В этот момент мы оба посмотрели на женщину с ребенком на руках, которая направлялась к выходу. Проходя мимо исповедальни, она немного помедлила и пристально взглянула в нашу сторону, после чего, не проронив ни слова, удалилась. До меня доходили слухи, будто эта женщина — его сожительница, или мул дьявола, как называли тайных жен духовенства. Падре Мигель был пламенным миссионером-иезуитом. Однако его паствой были не индейцы, а проститутки из Кармоны и других городов в окрестностях Севильи. Он помогал всем одиноким и забытым, а также тем, кто жил слишком далеко — как сестры в монастыре Святой Богоматери, куда не ездили другие священники. Падре Мигель помнил всех и заботился обо всех. Может быть, и эту женщину он просто не смог обойти своей заботой.

— Пойми, Хуан, иногда мы ничего не можем сделать для тех, кого любим.

— Прошу вас, падре, поговорите с ней! Если она скажет «нет», я больше не стану ее беспокоить. Но это молчание…

— Я поговорю с ней, когда в следующий раз буду исповедовать сестер. Не волнуйся, сын мой.

Судя по голосу, он улыбался. Потом он вышел из исповедальни, чтобы обнять меня на прощанье.

Падре Мигель и в самом деле поговорил с сестрой Терезой. Однажды мне даже довелось увидеть ее — в последний раз, но спасти ее я не смог. Я до сих пор слышу ее плач, как будто она находится рядом, и в эти минуты мое сердце сжимается от неизбывной тоски.

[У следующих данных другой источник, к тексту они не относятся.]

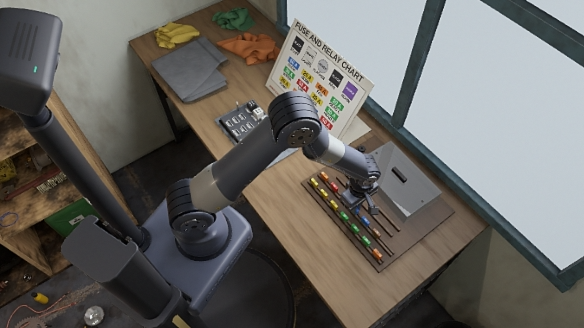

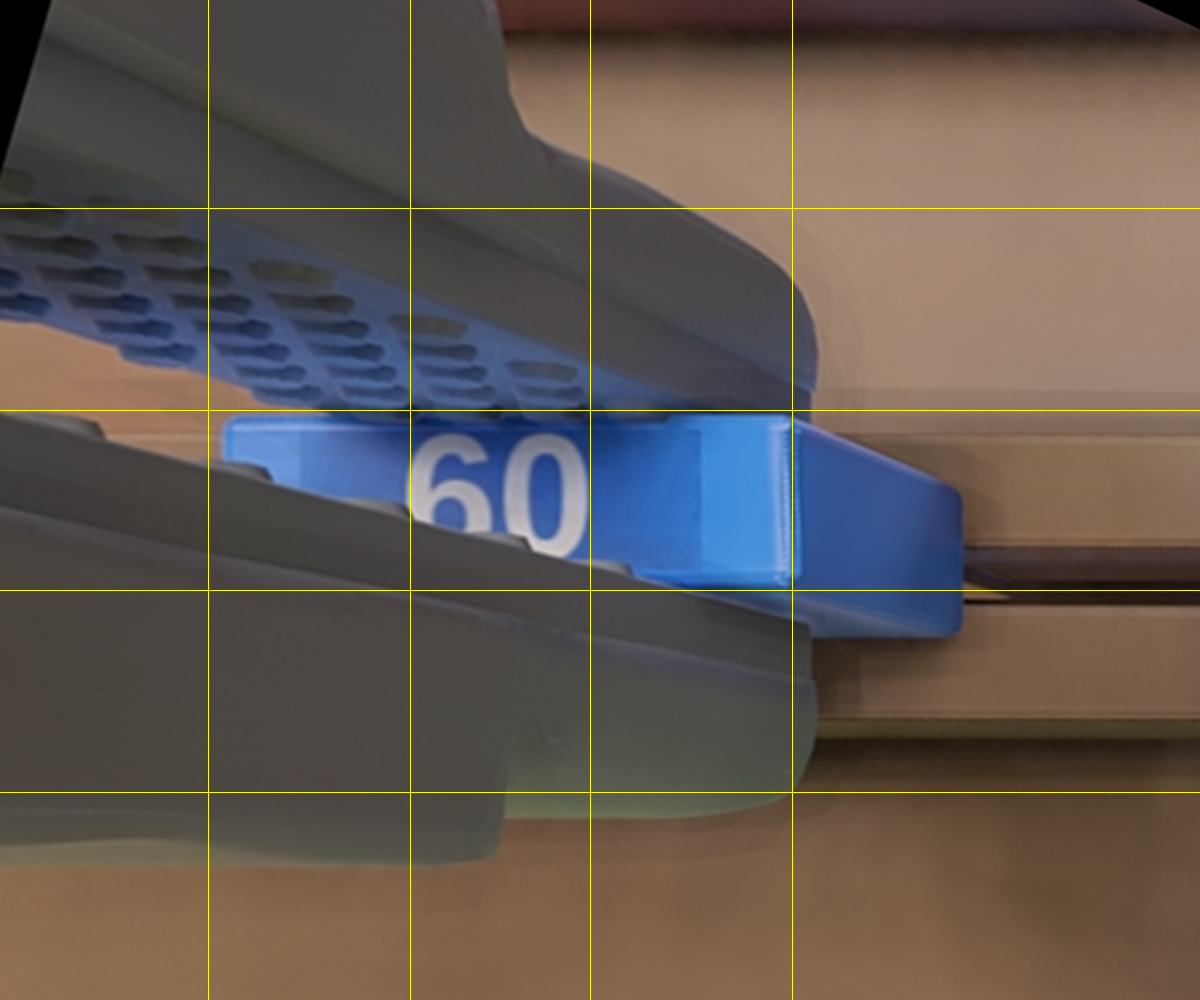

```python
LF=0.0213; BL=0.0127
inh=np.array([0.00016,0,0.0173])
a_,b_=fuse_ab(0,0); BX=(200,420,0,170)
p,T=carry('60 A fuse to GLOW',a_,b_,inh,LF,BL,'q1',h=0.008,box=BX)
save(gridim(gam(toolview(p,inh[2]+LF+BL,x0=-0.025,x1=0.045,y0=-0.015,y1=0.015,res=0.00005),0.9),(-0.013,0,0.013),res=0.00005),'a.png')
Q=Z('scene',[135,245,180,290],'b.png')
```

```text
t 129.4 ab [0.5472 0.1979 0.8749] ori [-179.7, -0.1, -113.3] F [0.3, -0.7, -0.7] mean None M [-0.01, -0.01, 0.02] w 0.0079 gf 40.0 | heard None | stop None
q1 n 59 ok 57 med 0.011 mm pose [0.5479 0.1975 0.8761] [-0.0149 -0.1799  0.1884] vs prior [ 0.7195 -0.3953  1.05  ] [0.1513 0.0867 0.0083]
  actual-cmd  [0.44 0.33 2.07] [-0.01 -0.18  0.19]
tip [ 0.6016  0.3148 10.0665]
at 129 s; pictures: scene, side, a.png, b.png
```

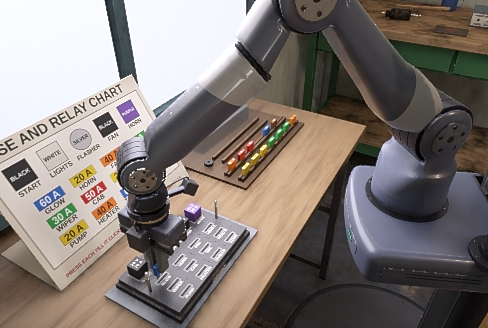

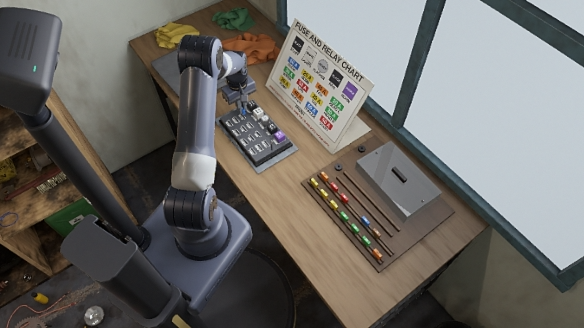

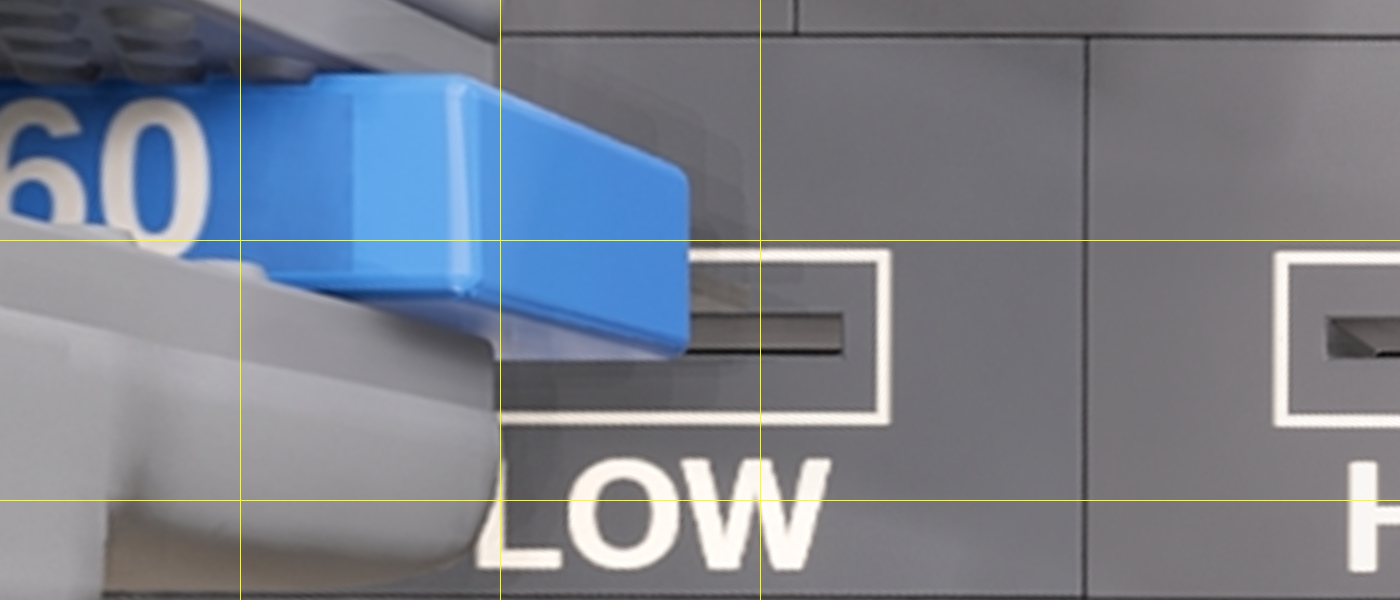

Наша память умеет лгать, а наша любовь — это наваждение. Набрасывая в течение дня эти заметки, я так и не разобрался, почему воспоминания о Терезе, так долго дремавшие во мне, вдруг проснулись после вопроса, заданного инфантой. А возможно, причиной тому были черные глаза доньи Анны, которые, подобно глазам Терезы, вопрошали и сами же отвечали на вопрос, проникая в темные глубины моей души.

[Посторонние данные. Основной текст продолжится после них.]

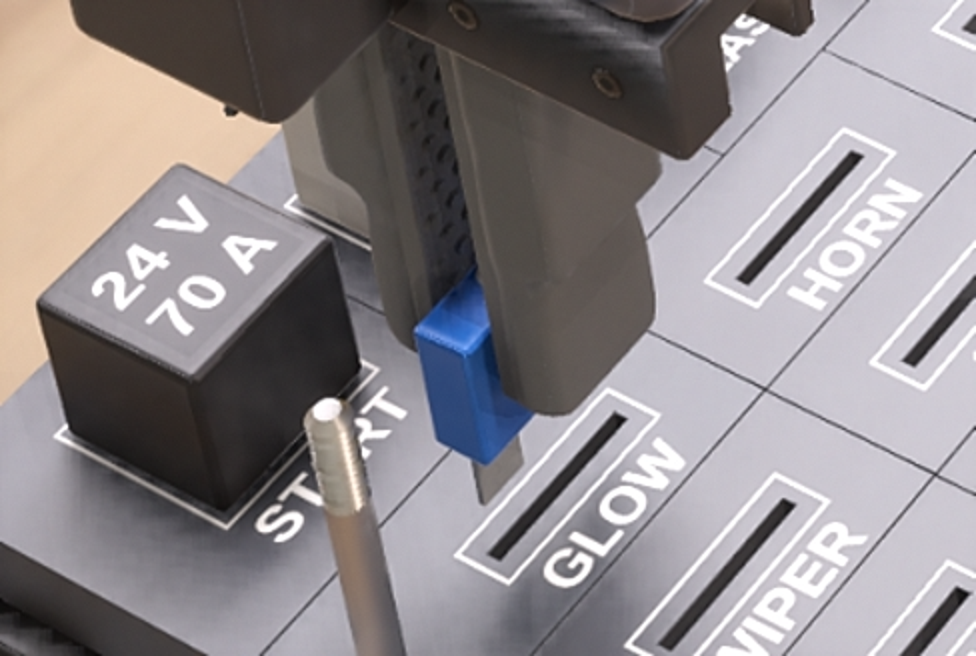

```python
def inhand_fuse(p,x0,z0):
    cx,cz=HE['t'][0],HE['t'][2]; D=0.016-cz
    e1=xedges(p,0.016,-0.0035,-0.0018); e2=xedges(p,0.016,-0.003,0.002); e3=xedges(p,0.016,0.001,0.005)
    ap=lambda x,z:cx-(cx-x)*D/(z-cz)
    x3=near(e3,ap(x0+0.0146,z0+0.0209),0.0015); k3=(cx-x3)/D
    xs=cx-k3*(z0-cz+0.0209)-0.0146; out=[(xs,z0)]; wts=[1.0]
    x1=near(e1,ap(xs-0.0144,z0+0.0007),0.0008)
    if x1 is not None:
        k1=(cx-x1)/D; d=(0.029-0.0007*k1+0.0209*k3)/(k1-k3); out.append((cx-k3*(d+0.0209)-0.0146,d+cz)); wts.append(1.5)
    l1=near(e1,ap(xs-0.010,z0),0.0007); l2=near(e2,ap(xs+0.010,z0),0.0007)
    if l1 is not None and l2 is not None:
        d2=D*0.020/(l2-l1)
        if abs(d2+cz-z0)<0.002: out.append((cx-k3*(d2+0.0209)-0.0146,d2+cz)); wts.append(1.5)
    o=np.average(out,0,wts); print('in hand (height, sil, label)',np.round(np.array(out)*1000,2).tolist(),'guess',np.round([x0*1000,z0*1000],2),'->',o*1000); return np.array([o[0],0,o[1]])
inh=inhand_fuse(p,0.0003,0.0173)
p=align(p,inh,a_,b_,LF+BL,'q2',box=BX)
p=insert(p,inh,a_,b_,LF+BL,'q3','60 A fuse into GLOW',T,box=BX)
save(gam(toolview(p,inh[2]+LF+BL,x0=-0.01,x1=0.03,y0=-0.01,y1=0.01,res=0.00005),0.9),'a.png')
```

Должен признаться, что есть еще одна причина, побудившая меня вести этот дневник. Это не испорченность и не тщеславие, а всего лишь сомнения. Я не стану лукавить, утверждая, будто угрозы инквизитора ничего для меня не значат, но я никогда не склоню голову перед его жестоким учением и его деспотичной властью. Тот, кто убежден, будто постиг промысел Божий, находится в руках дьявола. Если суждено, то во имя моих убеждений и святой веры я с радостью приму смерть. Но ради чего, хотел бы я знать, я принимаю эту жизнь?